Andrea Timár, A Modern Coleridge: Cultivation, Addiction, Habits. Basingstoke: Palgrave Macmillan, 2015. Pp. 264. £55. ISBN 9781137531452.

Coleridge distinguished civilization from cultivation; a civilization of atheistic rationalism was for him the ultimate cause of the French Revolution, while cultivation or education is the means of nation building. The riddling title A Modern Coleridge neither points towards what other versions of Coleridge there may be nor advertises itself as a selective presentation of his writing; rather it asks the question of how much Coleridge may be merely symptomatic of a transition to modernity; or, alternatively, how much he may anticipate or represent that transition. The idea of agency - of Coleridge's Kantian 'Will' - is therefore crucial and is what is threatened by the 'addiction' of the sub- title; collectively as well as individually, addiction is prolonged interruption, and habit the faculty that mediates between wellbeing and disease.

The modern disease for Coleridge is a craving for immediate stimulation precisely with the element of volition removed; addiction to reading is the wrong kind of reading of the wrong kind of print.
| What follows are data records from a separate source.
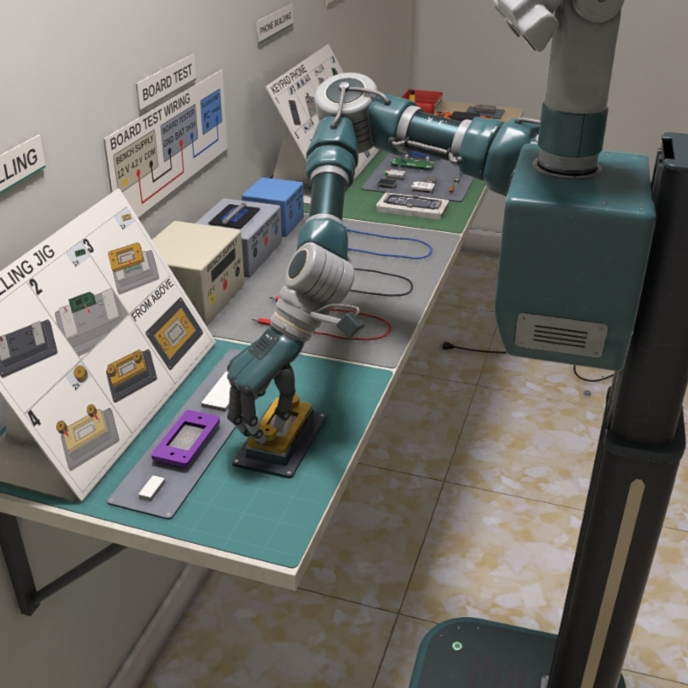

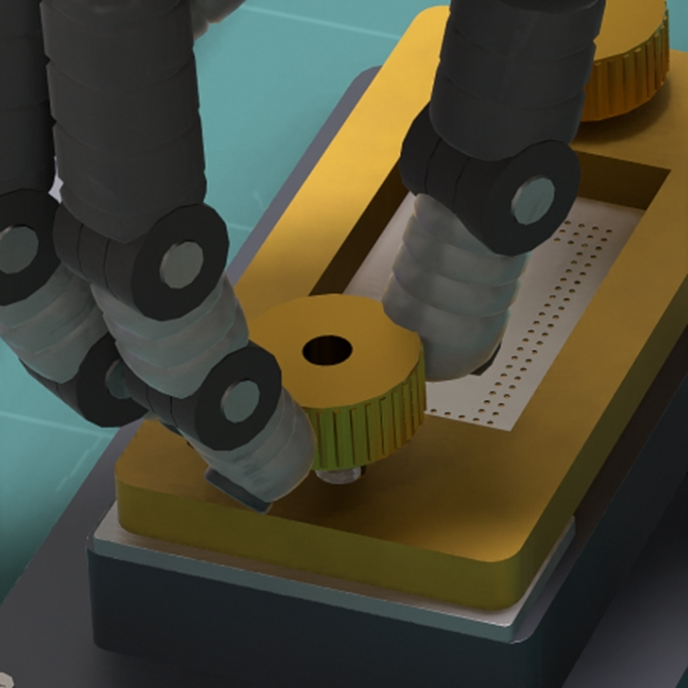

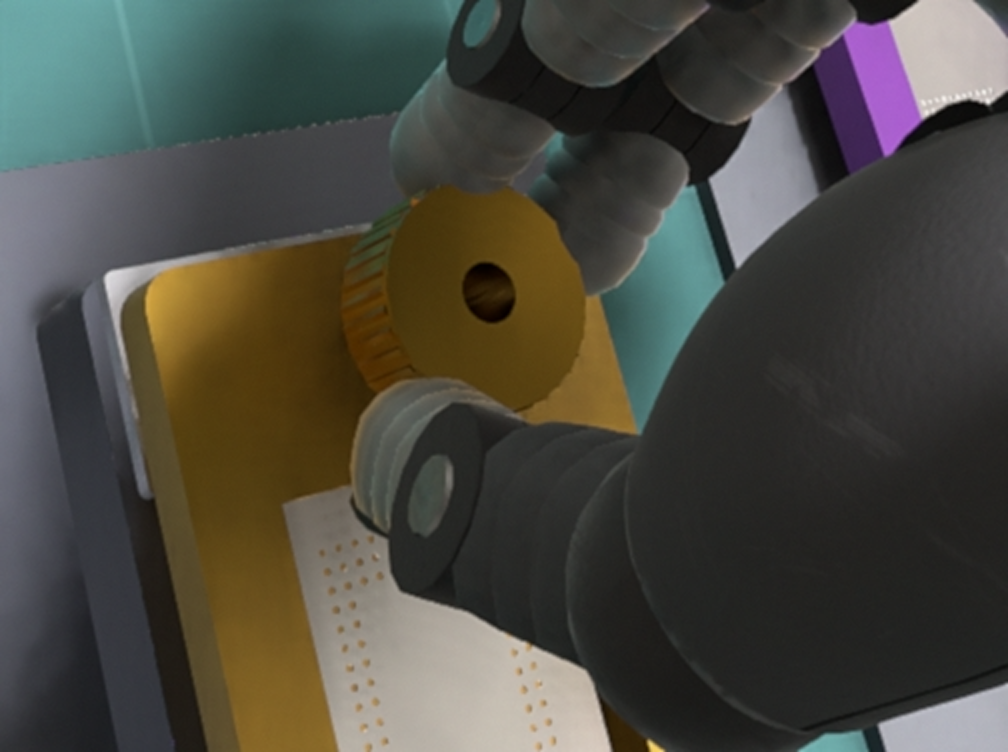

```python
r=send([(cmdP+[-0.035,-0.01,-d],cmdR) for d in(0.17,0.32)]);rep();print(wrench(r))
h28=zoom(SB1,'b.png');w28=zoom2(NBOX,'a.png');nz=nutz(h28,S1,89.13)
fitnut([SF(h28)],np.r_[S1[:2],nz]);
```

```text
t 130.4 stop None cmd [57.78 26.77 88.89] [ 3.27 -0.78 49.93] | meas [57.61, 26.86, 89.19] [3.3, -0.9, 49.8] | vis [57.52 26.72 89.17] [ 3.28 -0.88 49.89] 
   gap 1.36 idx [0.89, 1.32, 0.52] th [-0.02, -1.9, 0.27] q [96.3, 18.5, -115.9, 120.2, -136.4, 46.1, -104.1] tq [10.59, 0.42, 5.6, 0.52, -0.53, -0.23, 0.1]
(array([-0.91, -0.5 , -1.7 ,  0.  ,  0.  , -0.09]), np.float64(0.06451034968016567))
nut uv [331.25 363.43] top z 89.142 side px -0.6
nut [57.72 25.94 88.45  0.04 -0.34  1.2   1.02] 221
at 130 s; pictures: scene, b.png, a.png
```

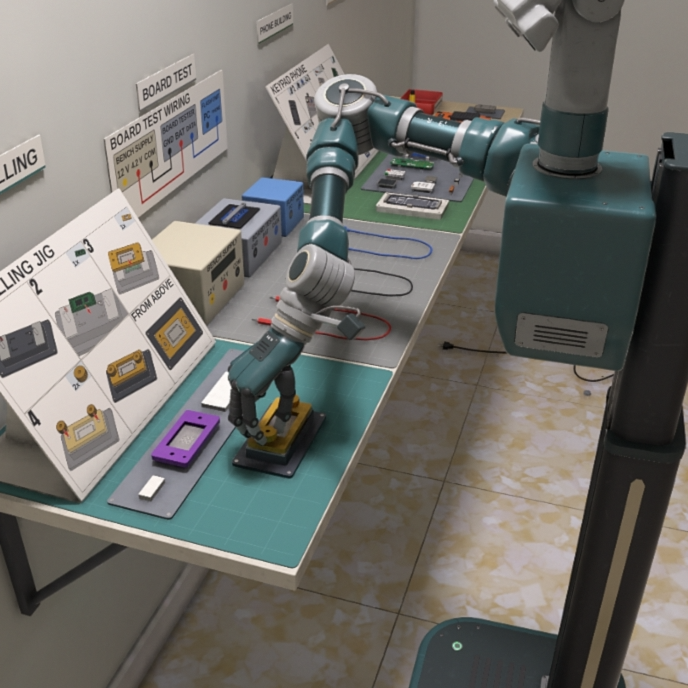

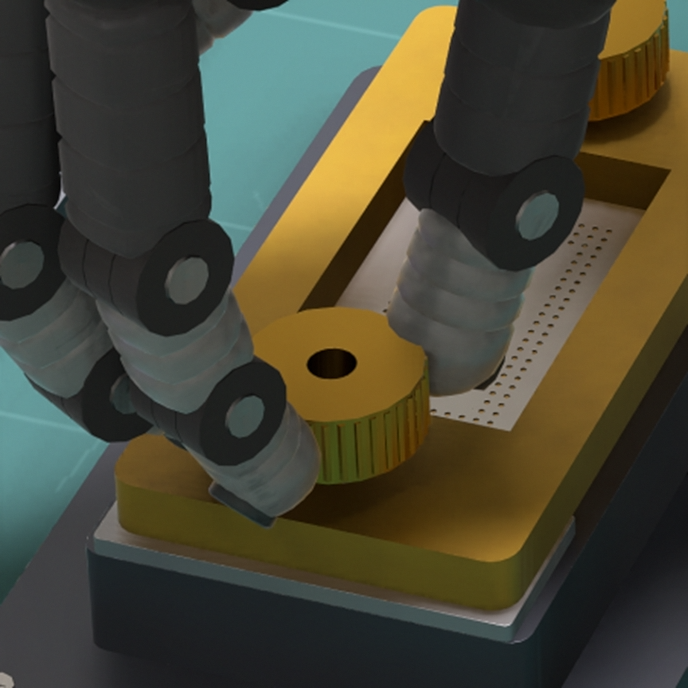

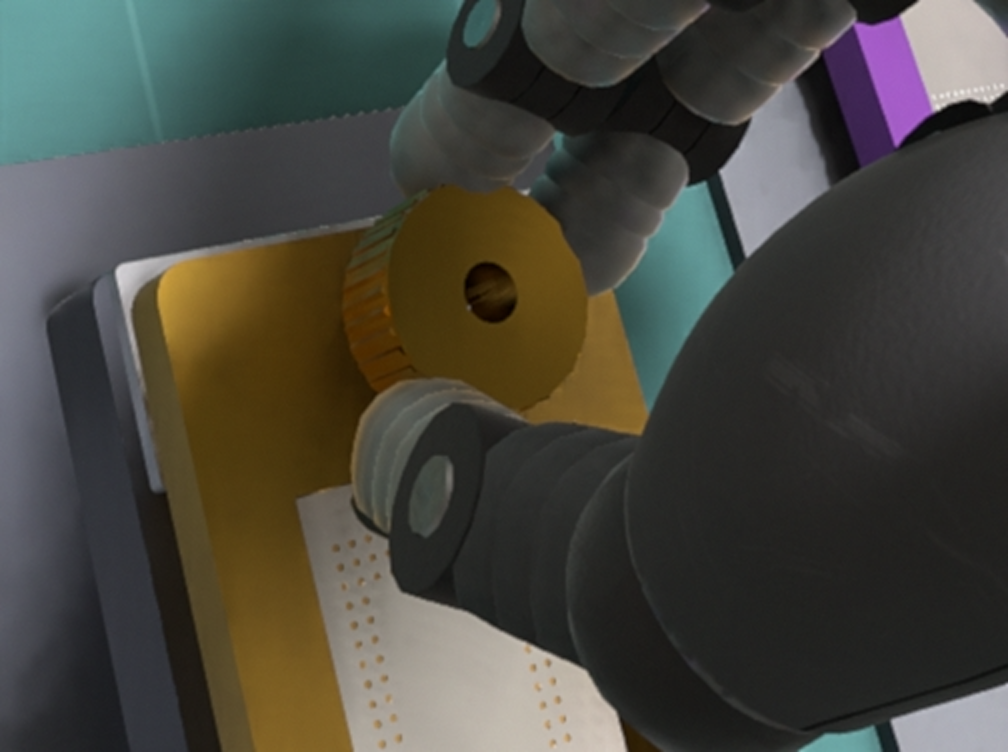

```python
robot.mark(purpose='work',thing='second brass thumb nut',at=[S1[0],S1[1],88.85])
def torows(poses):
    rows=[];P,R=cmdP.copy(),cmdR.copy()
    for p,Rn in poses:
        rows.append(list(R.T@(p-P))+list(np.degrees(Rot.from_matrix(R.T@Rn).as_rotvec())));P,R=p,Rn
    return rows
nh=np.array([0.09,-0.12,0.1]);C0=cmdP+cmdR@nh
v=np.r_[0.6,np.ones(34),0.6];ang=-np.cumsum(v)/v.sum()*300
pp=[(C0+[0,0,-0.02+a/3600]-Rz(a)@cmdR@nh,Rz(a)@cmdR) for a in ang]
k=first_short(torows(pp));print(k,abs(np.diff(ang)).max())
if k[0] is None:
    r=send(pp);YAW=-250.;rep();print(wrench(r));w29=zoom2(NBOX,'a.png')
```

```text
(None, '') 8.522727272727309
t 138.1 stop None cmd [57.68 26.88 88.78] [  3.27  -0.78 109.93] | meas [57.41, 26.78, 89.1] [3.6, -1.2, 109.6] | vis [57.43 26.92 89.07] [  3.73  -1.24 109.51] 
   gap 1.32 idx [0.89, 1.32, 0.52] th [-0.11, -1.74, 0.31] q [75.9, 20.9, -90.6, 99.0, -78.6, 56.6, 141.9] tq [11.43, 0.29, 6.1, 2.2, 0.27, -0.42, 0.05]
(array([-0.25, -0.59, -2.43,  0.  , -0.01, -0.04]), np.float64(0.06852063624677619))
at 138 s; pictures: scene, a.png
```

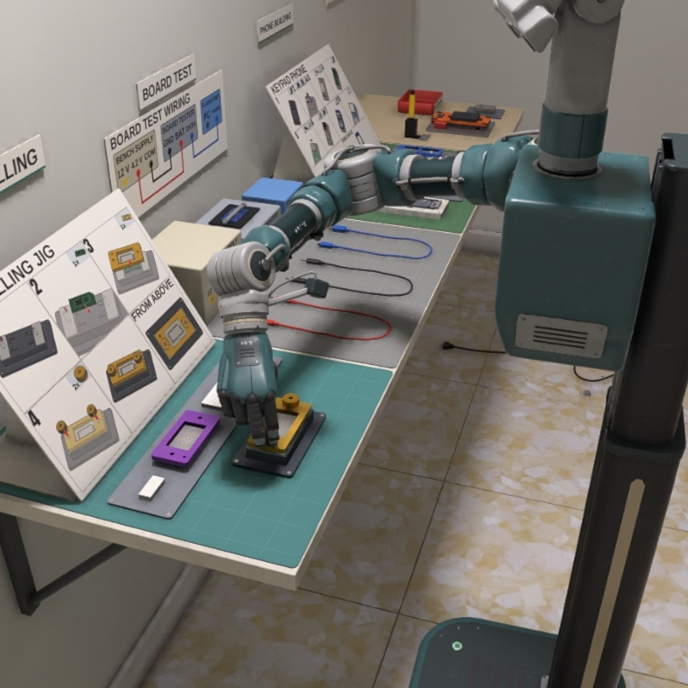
His modernity, then, is not a culture of proliferating print and other consumer items that stimulate and pander to appetite, since such a culture is not a product of the agency of the will. Not surprisingly, Coleridge is clearer about these negative aspects of modernity than he is about fielding a positive alternative; nevertheless, this book implies that a case for his modernity might rest, despite his denial of enlightened rationalism, on a claim that enlightenment had not been tried. Coleridge attempted a 'political application of the concept of the imagination' (33) by adumbrating a state that would be reflective and religious, its society stratified and its laws organic.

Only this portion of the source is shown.